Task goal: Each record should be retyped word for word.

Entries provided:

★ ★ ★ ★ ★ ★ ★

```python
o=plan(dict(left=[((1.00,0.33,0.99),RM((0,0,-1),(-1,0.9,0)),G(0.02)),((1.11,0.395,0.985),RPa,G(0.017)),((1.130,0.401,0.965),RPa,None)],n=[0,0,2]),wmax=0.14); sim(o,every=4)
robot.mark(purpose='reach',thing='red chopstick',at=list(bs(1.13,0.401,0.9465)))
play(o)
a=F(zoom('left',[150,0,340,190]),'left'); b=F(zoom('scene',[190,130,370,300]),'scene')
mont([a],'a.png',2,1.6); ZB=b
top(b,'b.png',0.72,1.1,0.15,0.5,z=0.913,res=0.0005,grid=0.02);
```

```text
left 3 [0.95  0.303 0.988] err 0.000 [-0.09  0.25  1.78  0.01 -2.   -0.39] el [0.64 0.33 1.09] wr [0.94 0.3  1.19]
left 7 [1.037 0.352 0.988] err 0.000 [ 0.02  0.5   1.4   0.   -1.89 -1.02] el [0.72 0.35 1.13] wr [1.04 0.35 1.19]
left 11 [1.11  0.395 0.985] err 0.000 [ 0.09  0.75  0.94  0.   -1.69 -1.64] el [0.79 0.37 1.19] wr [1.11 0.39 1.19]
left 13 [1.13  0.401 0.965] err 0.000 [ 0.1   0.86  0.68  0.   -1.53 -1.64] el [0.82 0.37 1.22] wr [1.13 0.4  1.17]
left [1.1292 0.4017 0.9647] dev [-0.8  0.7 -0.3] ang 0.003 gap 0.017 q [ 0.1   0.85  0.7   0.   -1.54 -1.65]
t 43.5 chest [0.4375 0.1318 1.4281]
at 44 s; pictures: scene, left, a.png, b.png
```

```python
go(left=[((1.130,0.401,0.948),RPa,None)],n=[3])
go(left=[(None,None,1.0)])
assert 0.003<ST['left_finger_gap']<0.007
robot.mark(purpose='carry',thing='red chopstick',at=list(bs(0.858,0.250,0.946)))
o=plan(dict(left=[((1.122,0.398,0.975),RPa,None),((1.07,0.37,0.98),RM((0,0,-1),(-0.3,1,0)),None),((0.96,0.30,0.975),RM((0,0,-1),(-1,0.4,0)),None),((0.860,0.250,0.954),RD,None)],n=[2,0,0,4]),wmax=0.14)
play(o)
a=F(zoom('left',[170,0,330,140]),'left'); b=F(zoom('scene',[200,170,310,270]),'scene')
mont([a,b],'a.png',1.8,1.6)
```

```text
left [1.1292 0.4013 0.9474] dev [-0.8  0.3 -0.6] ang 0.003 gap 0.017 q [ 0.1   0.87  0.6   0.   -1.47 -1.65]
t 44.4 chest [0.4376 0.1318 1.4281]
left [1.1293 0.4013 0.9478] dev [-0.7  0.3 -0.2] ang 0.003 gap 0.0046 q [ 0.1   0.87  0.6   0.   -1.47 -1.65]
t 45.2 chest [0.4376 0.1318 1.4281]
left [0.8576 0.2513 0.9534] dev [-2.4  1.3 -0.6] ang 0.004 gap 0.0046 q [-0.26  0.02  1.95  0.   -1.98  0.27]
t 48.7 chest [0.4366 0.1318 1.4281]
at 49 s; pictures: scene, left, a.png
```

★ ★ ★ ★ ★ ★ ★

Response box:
```python
o=plan(dict(left=[((1.00,0.33,0.99),RM((0,0,-1),(-1,0.9,0)),G(0.02)),((1.11,0.395,0.985),RPa,G(0.017)),((1.130,0.401,0.965),RPa,None)],n=[0,0,2]),wmax=0.14); sim(o,every=4)
robot.mark(purpose='reach',thing='red chopstick',at=list(bs(1.13,0.401,0.9465)))
play(o)
a=F(zoom('left',[150,0,340,190]),'left'); b=F(zoom('scene',[190,130,370,300]),'scene')
mont([a],'a.png',2,1.6); ZB=b
top(b,'b.png',0.72,1.1,0.15,0.5,z=0.913,res=0.0005,grid=0.02);
```

```text
left 3 [0.95  0.303 0.988] err 0.000 [-0.09  0.25  1.78  0.01 -2.   -0.39] el [0.64 0.33 1.09] wr [0.94 0.3  1.19]
left 7 [1.037 0.352 0.988] err 0.000 [ 0.02  0.5   1.4   0.   -1.89 -1.02] el [0.72 0.35 1.13] wr [1.04 0.35 1.19]
left 11 [1.11  0.395 0.985] err 0.000 [ 0.09  0.75  0.94  0.   -1.69 -1.64] el [0.79 0.37 1.19] wr [1.11 0.39 1.19]
left 13 [1.13  0.401 0.965] err 0.000 [ 0.1   0.86  0.68  0.   -1.53 -1.64] el [0.82 0.37 1.22] wr [1.13 0.4  1.17]
left [1.1292 0.4017 0.9647] dev [-0.8  0.7 -0.3] ang 0.003 gap 0.017 q [ 0.1   0.85  0.7   0.   -1.54 -1.65]
t 43.5 chest [0.4375 0.1318 1.4281]
at 44 s; pictures: scene, left, a.png, b.png
```

```python
go(left=[((1.130,0.401,0.948),RPa,None)],n=[3])
go(left=[(None,None,1.0)])
assert 0.003<ST['left_finger_gap']<0.007
robot.mark(purpose='carry',thing='red chopstick',at=list(bs(0.858,0.250,0.946)))
o=plan(dict(left=[((1.122,0.398,0.975),RPa,None),((1.07,0.37,0.98),RM((0,0,-1),(-0.3,1,0)),None),((0.96,0.30,0.975),RM((0,0,-1),(-1,0.4,0)),None),((0.860,0.250,0.954),RD,None)],n=[2,0,0,4]),wmax=0.14)
play(o)
a=F(zoom('left',[170,0,330,140]),'left'); b=F(zoom('scene',[200,170,310,270]),'scene')
mont([a,b],'a.png',1.8,1.6)
```

```text
left [1.1292 0.4013 0.9474] dev [-0.8  0.3 -0.6] ang 0.003 gap 0.017 q [ 0.1   0.87  0.6   0.   -1.47 -1.65]
t 44.4 chest [0.4376 0.1318 1.4281]
left [1.1293 0.4013 0.9478] dev [-0.7  0.3 -0.2] ang 0.003 gap 0.0046 q [ 0.1   0.87  0.6   0.   -1.47 -1.65]
t 45.2 chest [0.4376 0.1318 1.4281]
left [0.8576 0.2513 0.9534] dev [-2.4  1.3 -0.6] ang 0.004 gap 0.0046 q [-0.26  0.02  1.95  0.   -1.98  0.27]
t 48.7 chest [0.4366 0.1318 1.4281]
at 49 s; pictures: scene, left, a.png
```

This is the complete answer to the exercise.